Ao analisarmos a estrutura etária das mortes por COVID-19, nós verificamos um gradiente considerável, bastante semelhante ao observado nas taxas de mortalidade geral. A doença parece ser mais perigosa para as pessoas com pior saúde, e o surto na Europa e na América do Norte mostrou que doenças cardiovasculares, diabetes e obesidade aumentam o risco de complicações e morte para as pessoas infectadas (Jordan; Adab; Cheng, 2020). Nos países em desenvolvimento, portanto, o nível de morbidade da população mais jovem pode atuar como um risco adicional da mortalidade por Covid-19. Se por um lado uma estrutura etária mais jovem pode ter fator protetor, os níveis gerais de morbidade podem ter efeito contrário (Shumman, 2020).
Em uma nota anterior publicada aqui no ONAS, identificamos que a totalidade das microrregiões do Norte, e uma boa parte das microrregiões do Nordeste, aparecem em desvantagem quanto ao risco geral de mortalidade em comparação com as microrregiões do Sudeste e Sul do país, apesar destas últimas serem mais envelhecidas.
Nesta nota, avaliamos a distribuição espacial das principais causas de morte observadas entre as microrregiões brasileiras.
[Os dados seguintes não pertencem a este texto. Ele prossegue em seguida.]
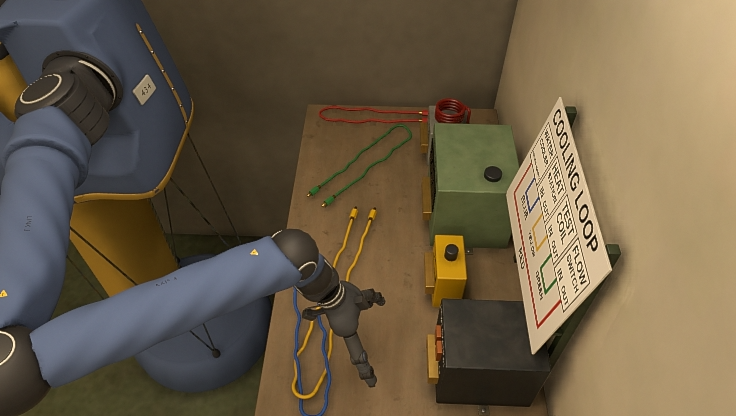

Nos primeiros momentos da epidemia, é de se esperar que a mortalidade fique concentrada nos locais onde foram registradas as primeiras infecções, mas a partir do momento que a Covid-19 avança sobre todo o território brasileiro, é importante entender o padrão de mortalidade por causas, para elucidar o que pode vir a acontecer com a mortalidade e os sistemas de saúde nas próximas semanas e meses da epidemia. Há bastante evidência que os riscos de morte estão relacionados a aspectos como estrutura etária da população, condições gerais de saúde, fatores institucionais, infraestrutura de saúde na região e a situação socioeconômica a que a população está exposta. No caso da Covid-19, como já foi exposto, as comorbidades podem ter um efeito bastante negativo no risco de mortalidade pela epidemia e merecem ser analisadas.
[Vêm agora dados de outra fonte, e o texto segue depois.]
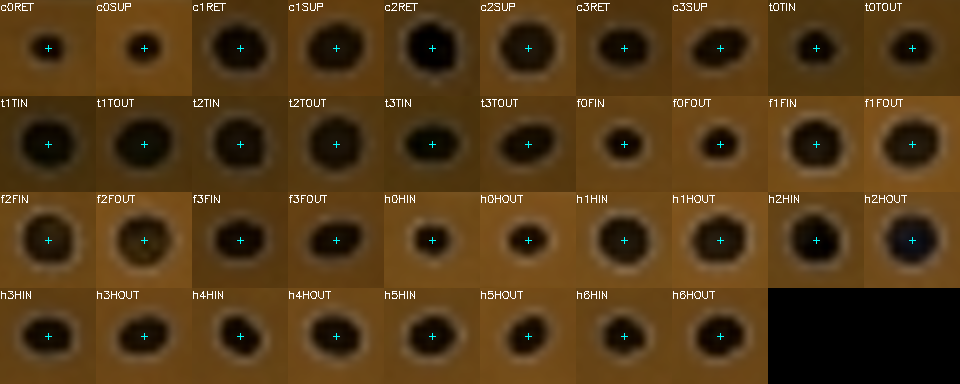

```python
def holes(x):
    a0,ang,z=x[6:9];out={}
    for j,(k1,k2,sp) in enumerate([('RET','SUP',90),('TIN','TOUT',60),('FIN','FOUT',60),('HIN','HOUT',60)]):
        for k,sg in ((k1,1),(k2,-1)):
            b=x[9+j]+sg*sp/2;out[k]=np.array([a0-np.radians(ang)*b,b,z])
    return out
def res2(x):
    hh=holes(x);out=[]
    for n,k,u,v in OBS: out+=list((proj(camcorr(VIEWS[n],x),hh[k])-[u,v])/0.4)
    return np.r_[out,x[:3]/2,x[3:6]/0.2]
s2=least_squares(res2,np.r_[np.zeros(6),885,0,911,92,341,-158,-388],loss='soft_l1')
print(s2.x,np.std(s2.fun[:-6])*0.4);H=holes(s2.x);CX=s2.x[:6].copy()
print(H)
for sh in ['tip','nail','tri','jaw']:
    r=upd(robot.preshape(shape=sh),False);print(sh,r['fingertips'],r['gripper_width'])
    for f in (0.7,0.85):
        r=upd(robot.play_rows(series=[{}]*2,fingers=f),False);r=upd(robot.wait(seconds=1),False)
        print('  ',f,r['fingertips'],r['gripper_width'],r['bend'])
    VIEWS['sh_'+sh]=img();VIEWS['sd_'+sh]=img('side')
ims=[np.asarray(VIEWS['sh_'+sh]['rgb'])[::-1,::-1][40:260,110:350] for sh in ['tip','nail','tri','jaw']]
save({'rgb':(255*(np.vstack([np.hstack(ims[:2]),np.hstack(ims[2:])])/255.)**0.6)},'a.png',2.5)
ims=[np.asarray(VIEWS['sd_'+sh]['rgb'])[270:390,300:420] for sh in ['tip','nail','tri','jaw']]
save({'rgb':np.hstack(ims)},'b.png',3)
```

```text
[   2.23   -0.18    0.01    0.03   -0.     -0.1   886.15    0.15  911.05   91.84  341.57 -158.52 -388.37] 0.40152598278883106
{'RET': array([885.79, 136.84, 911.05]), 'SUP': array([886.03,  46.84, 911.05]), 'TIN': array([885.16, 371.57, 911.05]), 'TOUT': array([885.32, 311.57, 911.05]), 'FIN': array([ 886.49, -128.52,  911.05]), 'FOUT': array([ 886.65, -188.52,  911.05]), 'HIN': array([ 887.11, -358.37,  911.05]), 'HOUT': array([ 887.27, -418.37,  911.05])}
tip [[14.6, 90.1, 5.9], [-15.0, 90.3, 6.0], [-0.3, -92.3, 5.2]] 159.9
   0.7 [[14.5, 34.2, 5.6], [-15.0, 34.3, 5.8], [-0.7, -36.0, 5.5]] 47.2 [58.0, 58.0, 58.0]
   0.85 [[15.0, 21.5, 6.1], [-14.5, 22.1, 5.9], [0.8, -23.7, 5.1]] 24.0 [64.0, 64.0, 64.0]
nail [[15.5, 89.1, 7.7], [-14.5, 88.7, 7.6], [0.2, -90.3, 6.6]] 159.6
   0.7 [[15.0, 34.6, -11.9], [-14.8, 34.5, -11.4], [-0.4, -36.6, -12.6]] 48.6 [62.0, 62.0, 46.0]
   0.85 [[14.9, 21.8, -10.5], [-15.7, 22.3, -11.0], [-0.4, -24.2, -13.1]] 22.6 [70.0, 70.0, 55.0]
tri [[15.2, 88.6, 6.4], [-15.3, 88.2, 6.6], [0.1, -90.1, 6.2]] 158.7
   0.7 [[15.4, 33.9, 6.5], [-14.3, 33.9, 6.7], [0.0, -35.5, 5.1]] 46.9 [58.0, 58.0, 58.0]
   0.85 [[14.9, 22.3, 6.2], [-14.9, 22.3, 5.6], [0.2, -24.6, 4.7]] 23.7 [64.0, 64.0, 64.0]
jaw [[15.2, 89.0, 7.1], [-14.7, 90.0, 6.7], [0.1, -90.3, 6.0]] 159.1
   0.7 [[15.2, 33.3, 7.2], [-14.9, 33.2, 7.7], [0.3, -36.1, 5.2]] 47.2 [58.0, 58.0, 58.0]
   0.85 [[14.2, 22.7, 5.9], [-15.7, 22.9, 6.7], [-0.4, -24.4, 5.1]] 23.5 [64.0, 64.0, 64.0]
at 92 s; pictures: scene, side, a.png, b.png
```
Nessa análise usamos os dados do Sistema de Informação de Mortalidade (SIM) disponibilizados pelo DATASUS do Ministério da Saúde . O SIM fornece informações sobre o número total de mortes e causas de morte por idade e sexo, com dados de mortalidade organizados pelo código da Classificação Internacional de Doenças – CID (9ª revisão para 1980-1995 e 10º para 1996 em diante). Para facilitar esta análise, usamos a definição de microrregião do IBGE, que agrega municípios em pequenas áreas comparáveis. Os dados de mortalidade são de 2017.
As taxas de mortalidade por idade e causas de morte mostram um padrão bastante característico refletindo fatores associados ao ciclo de vida. A Figura 1 apresenta as taxas de mortalidade por idade das principais causas de morte. Observamos um nível muito alto de mortalidade por causas externas em adultos jovens, que é bastante discutido na literatura. As doenças cardiovasculares aumentam rapidamente com a idade, como observado em outros países, e se tornarão, em breve, a principal causa de morte no Brasil. A mortalidade por neoplasias e doenças respiratórias também aumentam seus riscos nas idades mais avançadas. No Brasil, elas também são altas entre os mais jovens, quando comparado com outros países mais desenvolvidos.
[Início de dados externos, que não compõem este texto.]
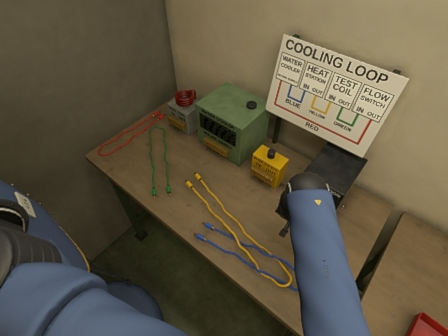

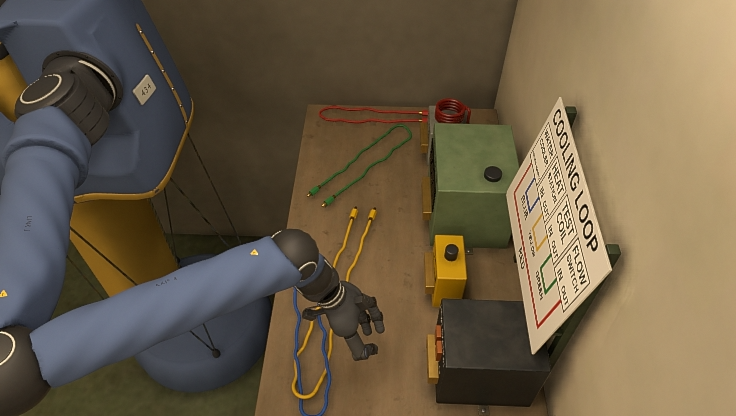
Diversos trabalhos apontam a importância de se avaliar as comorbidades nos países em desenvolvimento. Todavia, a distribuição dessas entre as localidades não é uniforme. As Figuras 2 e 3 mostram as taxas brutas de mortalidade padronizadas, pela estrutura etária da população brasileira em 2017, para homens e mulheres, respectivamente. Dada a magnitude da diferença nas taxas de mortalidade por causas externas entre homens e mulheres, decidimos deixar os mapas que mostram essas taxas para homens (Figura 2) numa escala diferente daquele para mulheres (Figura 3). Em todos os mapas das figuras 2 e 3 as cores azuis mostram áreas com menores taxas e as cores vermelhas mostram as áreas com taxas mais elevadas.

No que diz respeito as causas externas, as taxas de mortalidade são mais altas para os homens em todas as 558 microrregiões, com destaque para as regiões Norte, Nordeste e Centro-Oeste. Além disso, aproximadamente 58% das mortes registradas por causas externas no sexo masculino estão entre as idades de 15 a 39 anos.
Em relação às doenças cardiovasculares, observamos que em aproximadamente 75% das microrregiões brasileiras, os homens apresentam taxas de mortalidade mais altas que as mulheres. As regiões Norte e Nordeste, são as regiões socioeconomicamente menos desenvolvidas do país e apresentam taxas de mortalidade maiores que as demais. Estudos anteriores mostram que locais menos desenvolvidos observaram o ritmo mais acelerado de aumento da mortalidade por doenças cardiovasculares nos últimos anos (Baptista e Queiroz, 2019a, 2019b).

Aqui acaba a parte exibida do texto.